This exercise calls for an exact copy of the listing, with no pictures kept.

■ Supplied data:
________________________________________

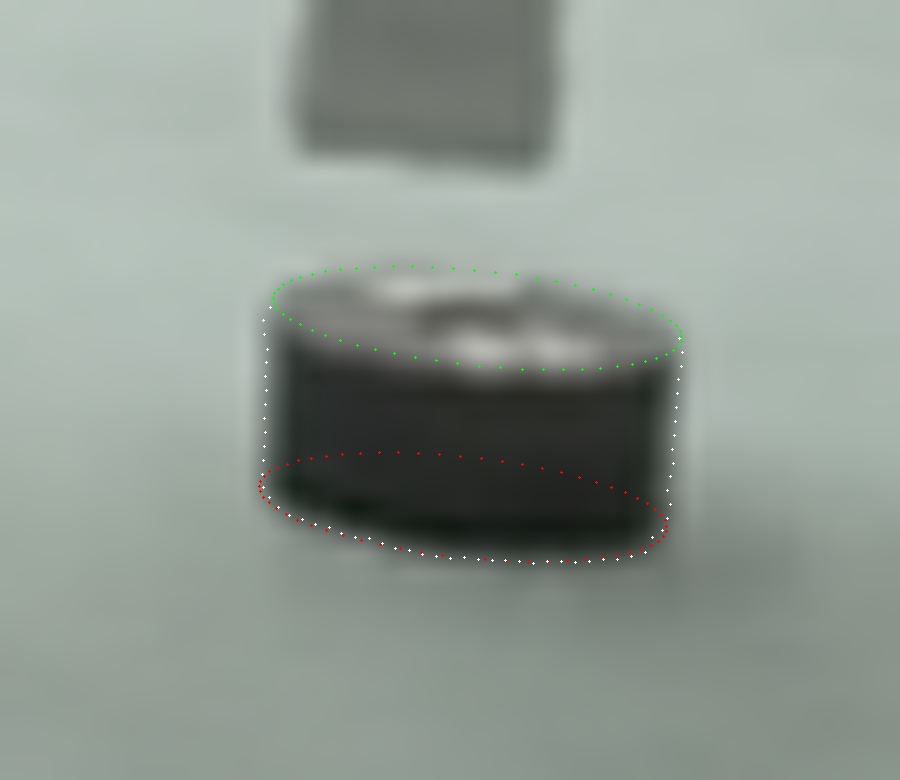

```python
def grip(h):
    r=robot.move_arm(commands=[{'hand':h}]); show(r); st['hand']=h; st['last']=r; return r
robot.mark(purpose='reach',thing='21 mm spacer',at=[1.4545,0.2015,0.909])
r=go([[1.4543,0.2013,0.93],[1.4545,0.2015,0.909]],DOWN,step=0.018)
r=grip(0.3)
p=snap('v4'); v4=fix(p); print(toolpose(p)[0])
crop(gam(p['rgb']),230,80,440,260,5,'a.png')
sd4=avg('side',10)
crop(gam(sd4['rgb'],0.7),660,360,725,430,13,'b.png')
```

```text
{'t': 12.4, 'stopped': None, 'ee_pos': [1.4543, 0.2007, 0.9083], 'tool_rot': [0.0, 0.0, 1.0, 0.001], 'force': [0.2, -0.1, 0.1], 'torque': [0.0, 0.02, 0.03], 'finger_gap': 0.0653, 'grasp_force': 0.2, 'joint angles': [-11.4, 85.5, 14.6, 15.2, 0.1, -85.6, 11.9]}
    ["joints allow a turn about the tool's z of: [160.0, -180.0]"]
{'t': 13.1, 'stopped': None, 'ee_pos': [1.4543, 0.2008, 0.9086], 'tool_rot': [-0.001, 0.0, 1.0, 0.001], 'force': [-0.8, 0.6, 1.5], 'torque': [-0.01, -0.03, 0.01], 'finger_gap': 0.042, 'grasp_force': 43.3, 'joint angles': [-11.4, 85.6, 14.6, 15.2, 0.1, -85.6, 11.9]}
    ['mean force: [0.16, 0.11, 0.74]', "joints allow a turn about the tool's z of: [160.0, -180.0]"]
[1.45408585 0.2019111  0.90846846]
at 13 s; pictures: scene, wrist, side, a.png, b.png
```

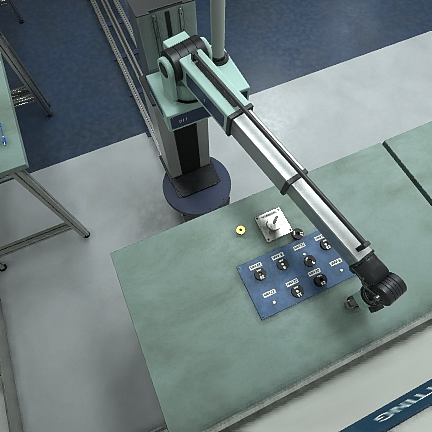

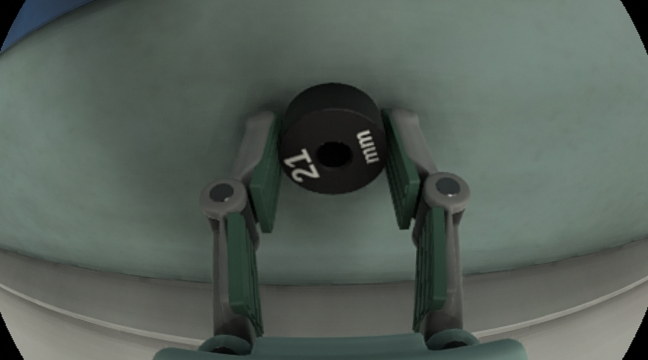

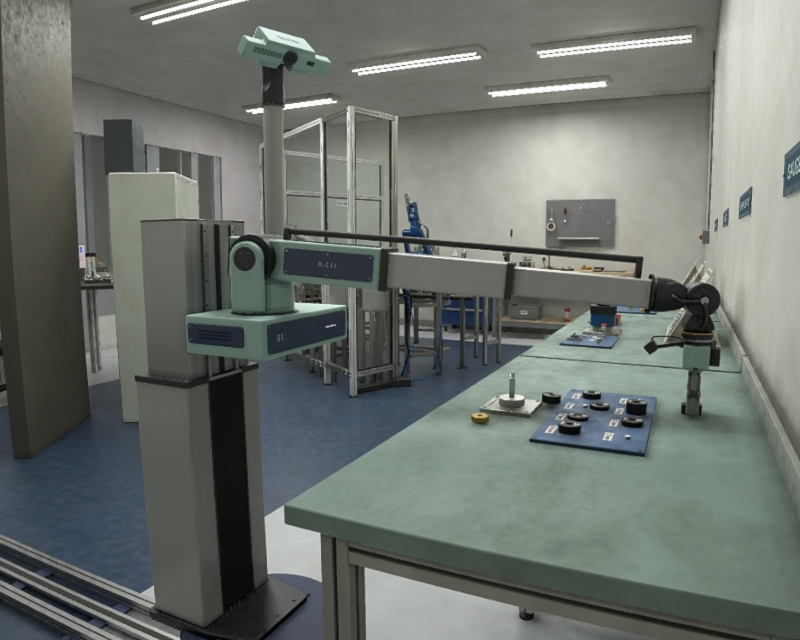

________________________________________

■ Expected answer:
```python
def grip(h):
    r=robot.move_arm(commands=[{'hand':h}]); show(r); st['hand']=h; st['last']=r; return r
robot.mark(purpose='reach',thing='21 mm spacer',at=[1.4545,0.2015,0.909])
r=go([[1.4543,0.2013,0.93],[1.4545,0.2015,0.909]],DOWN,step=0.018)
r=grip(0.3)
p=snap('v4'); v4=fix(p); print(toolpose(p)[0])
crop(gam(p['rgb']),230,80,440,260,5,'a.png')
sd4=avg('side',10)
crop(gam(sd4['rgb'],0.7),660,360,725,430,13,'b.png')
```

```text
{'t': 12.4, 'stopped': None, 'ee_pos': [1.4543, 0.2007, 0.9083], 'tool_rot': [0.0, 0.0, 1.0, 0.001], 'force': [0.2, -0.1, 0.1], 'torque': [0.0, 0.02, 0.03], 'finger_gap': 0.0653, 'grasp_force': 0.2, 'joint angles': [-11.4, 85.5, 14.6, 15.2, 0.1, -85.6, 11.9]}
    ["joints allow a turn about the tool's z of: [160.0, -180.0]"]
{'t': 13.1, 'stopped': None, 'ee_pos': [1.4543, 0.2008, 0.9086], 'tool_rot': [-0.001, 0.0, 1.0, 0.001], 'force': [-0.8, 0.6, 1.5], 'torque': [-0.01, -0.03, 0.01], 'finger_gap': 0.042, 'grasp_force': 43.3, 'joint angles': [-11.4, 85.6, 14.6, 15.2, 0.1, -85.6, 11.9]}
    ['mean force: [0.16, 0.11, 0.74]', "joints allow a turn about the tool's z of: [160.0, -180.0]"]
[1.45408585 0.2019111  0.90846846]
at 13 s; pictures: scene, wrist, side, a.png, b.png
```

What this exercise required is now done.